My Lords, where does fear of the Treasury come from? We always regard the Treasury as our good friend and colleague who is ever eager to seek constructive solutions to the little challenges that we face.
I am grateful to the noble Baronesses, Lady Miller and Lady Wilcox, for bringing this matter back. I fully acknowledge that this is a very important issue to the shellfish industry. I also fully acknowledge the importance of this industry to the UK and that it is important that this matter is resolved.
Noble Baronesses are right: the decision on 14 May by the House of Lords not to accept the petition from the Crown Estate and Isle of Anglesey County Council to have their case heard is a fact. In the light of that, I hope that a solution will be found to which all parties can agree.
It is clear that the current system for granting orders cannot continue and must be changed. We are doing everything that we can to help the parties reach agreement. We are working closely with the Shellfish Association of Great Britain and the Crown Estate. My colleague, Huw Irranca-Davies, has met shellfish industry representatives and the Crown Estate to move the issue forward.
The Crown Estate manages Crown land on behalf of the Government. The noble Baroness is right in suggesting that surplus revenue goes to the Treasury, in return for which the monarch receives a fixed annual payment known as the Civil List. The Crown Estate is accountable to Parliament, but is run independently of the Government by a board of appointees. Under the Crown Estate Act 1961, the board has a duty to maintain and enhance the value of the estate and return obtained from it, but with due regard to the requirements of good management. The Crown Estate must report to Parliament once a year, providing accounts and information about its activities for the year, including future activities.
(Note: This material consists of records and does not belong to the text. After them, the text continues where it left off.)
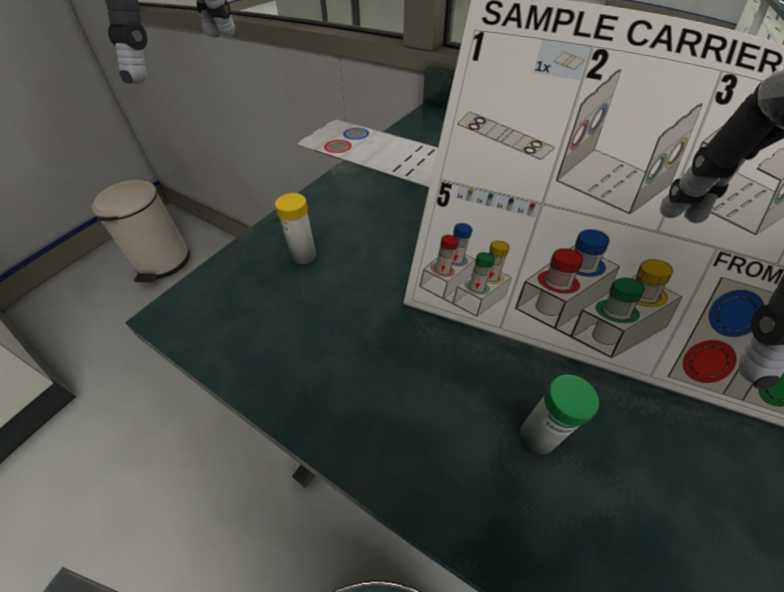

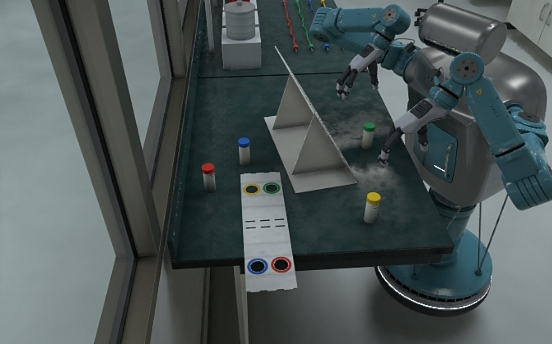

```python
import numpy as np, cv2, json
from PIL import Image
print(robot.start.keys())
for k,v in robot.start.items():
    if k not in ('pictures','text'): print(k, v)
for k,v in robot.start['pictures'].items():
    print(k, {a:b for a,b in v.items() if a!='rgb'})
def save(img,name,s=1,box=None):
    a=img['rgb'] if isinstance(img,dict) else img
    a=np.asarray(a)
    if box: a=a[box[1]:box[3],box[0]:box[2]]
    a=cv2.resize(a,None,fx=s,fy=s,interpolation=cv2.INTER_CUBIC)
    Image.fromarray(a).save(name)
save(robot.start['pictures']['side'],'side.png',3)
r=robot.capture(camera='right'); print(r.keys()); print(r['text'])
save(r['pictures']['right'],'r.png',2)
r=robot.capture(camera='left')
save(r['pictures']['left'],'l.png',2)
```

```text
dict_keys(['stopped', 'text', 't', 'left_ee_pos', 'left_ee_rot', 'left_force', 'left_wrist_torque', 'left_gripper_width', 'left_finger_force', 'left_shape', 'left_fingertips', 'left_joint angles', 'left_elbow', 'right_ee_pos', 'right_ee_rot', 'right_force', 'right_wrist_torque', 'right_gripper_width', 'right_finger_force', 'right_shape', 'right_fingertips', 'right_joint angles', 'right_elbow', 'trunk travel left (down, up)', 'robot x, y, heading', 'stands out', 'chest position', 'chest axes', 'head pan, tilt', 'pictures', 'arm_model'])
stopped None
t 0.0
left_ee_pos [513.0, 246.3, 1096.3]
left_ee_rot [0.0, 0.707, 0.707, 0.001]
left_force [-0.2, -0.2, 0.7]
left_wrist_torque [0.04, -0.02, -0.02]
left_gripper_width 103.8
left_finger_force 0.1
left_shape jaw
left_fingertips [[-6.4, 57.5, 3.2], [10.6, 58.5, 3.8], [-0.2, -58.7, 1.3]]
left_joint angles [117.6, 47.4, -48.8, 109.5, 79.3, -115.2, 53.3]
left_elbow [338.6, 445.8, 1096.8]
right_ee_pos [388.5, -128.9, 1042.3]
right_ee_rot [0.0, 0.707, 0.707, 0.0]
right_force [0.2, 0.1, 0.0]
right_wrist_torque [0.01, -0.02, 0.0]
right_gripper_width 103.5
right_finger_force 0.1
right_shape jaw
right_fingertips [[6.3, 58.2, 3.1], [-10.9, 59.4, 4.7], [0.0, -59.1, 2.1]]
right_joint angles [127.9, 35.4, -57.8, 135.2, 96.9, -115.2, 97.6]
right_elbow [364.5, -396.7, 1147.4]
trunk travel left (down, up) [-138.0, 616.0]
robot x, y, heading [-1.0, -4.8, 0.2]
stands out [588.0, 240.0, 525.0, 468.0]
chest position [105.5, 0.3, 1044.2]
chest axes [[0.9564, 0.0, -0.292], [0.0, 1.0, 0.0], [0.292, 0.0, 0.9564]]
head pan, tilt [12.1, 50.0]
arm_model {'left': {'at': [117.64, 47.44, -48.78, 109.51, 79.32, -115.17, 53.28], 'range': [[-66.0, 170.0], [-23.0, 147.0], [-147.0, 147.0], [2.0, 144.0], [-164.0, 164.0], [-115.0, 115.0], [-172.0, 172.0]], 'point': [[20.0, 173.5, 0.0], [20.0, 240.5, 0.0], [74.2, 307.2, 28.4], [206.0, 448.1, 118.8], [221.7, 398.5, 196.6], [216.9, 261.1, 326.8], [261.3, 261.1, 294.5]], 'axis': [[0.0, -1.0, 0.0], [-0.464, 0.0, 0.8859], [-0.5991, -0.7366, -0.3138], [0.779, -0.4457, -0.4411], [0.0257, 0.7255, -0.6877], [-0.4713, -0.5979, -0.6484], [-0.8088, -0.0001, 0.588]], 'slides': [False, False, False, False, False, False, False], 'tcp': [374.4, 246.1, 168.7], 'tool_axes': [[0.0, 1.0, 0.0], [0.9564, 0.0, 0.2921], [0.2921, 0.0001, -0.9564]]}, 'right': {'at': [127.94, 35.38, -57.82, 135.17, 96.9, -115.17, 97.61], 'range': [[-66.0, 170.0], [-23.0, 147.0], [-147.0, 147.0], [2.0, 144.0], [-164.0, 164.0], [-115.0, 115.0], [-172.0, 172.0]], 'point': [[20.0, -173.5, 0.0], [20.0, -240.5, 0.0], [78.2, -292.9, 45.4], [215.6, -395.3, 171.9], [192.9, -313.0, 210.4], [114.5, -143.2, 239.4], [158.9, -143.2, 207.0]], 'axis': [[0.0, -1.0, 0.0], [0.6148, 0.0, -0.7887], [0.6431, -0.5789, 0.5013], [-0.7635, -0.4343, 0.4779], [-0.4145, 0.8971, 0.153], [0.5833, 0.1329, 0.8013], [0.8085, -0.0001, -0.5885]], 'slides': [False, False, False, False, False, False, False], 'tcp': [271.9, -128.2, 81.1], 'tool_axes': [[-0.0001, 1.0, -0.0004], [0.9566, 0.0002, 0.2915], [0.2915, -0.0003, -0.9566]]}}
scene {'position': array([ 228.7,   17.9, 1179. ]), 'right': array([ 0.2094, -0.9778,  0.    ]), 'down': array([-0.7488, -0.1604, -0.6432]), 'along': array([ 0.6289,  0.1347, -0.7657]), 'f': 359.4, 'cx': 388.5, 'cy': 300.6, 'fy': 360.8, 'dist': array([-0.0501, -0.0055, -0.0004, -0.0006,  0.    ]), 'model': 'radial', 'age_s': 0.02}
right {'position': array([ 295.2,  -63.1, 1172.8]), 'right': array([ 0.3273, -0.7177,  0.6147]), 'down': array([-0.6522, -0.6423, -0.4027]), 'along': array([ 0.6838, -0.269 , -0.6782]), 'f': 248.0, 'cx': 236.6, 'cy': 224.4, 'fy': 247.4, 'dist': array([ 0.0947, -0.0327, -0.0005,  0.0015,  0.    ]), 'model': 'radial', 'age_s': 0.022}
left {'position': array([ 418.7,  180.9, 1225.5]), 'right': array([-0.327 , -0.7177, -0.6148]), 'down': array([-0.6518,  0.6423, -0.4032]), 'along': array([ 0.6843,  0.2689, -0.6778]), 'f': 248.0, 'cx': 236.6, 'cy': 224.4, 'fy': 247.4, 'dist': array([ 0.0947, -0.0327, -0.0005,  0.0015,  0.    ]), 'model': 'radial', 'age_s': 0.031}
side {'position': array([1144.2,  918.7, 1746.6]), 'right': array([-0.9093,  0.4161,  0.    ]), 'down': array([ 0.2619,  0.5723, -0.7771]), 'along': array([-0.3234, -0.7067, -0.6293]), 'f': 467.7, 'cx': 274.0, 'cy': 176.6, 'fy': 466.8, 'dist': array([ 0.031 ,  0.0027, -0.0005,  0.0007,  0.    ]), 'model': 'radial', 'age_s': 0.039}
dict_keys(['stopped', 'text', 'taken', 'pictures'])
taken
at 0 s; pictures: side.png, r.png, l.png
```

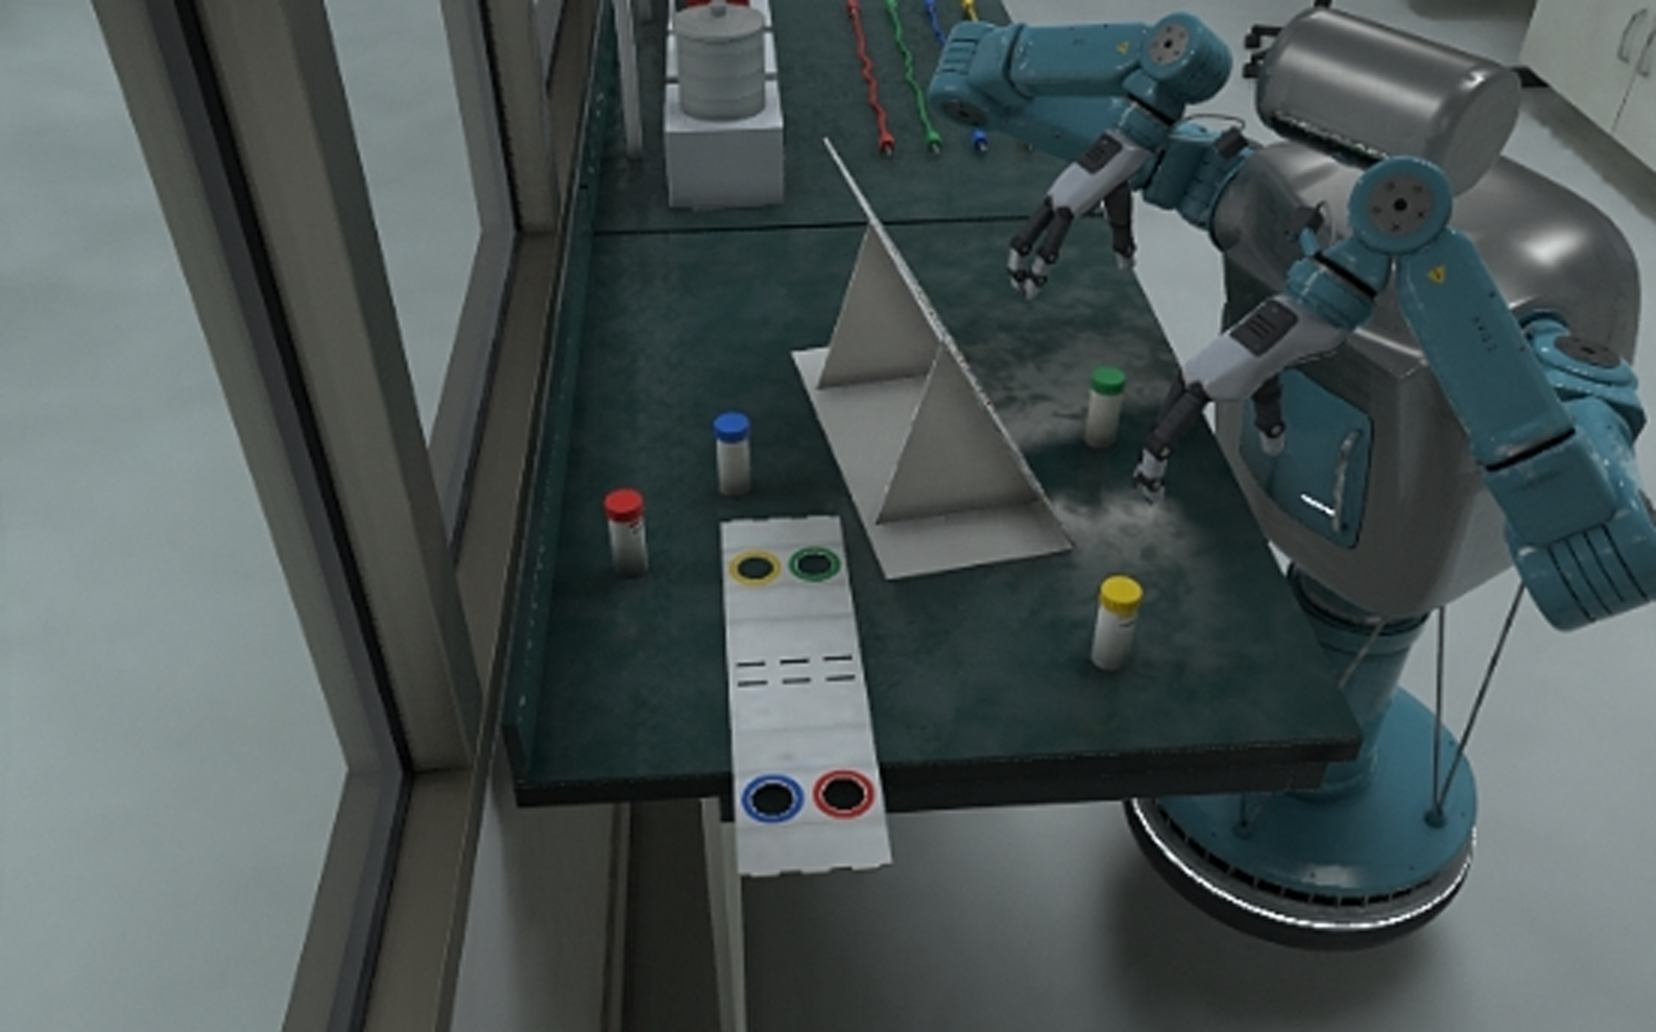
It is important to note that, in England and Wales, the legal presumption is that the seabed and foreshore are in the ownership of the Crown. The presumption extends to the bed of all tidal rivers. It extends also to all islands in tidal rivers and coastal waters. The presumption applies in the absence of any evidence of a grant by the Crown to any private individual. It is estimated that the Crown Estate owns around 55 per cent of the UK foreshore, so it is an important player in these matters.
The most recent meeting of officials with the Shellfish Association of Great Britain and Crown Estate was at the end of April, where there was agreement on all sides to work together. The use of commercial contracts, with leasing and compensation arrangements between the industry and the Crown Estate based around a memorandum of understanding, is a viable solution to which all sides will be able to agree. We are arranging to meet the parties again urgently to attempt to reach formal agreement to such an approach.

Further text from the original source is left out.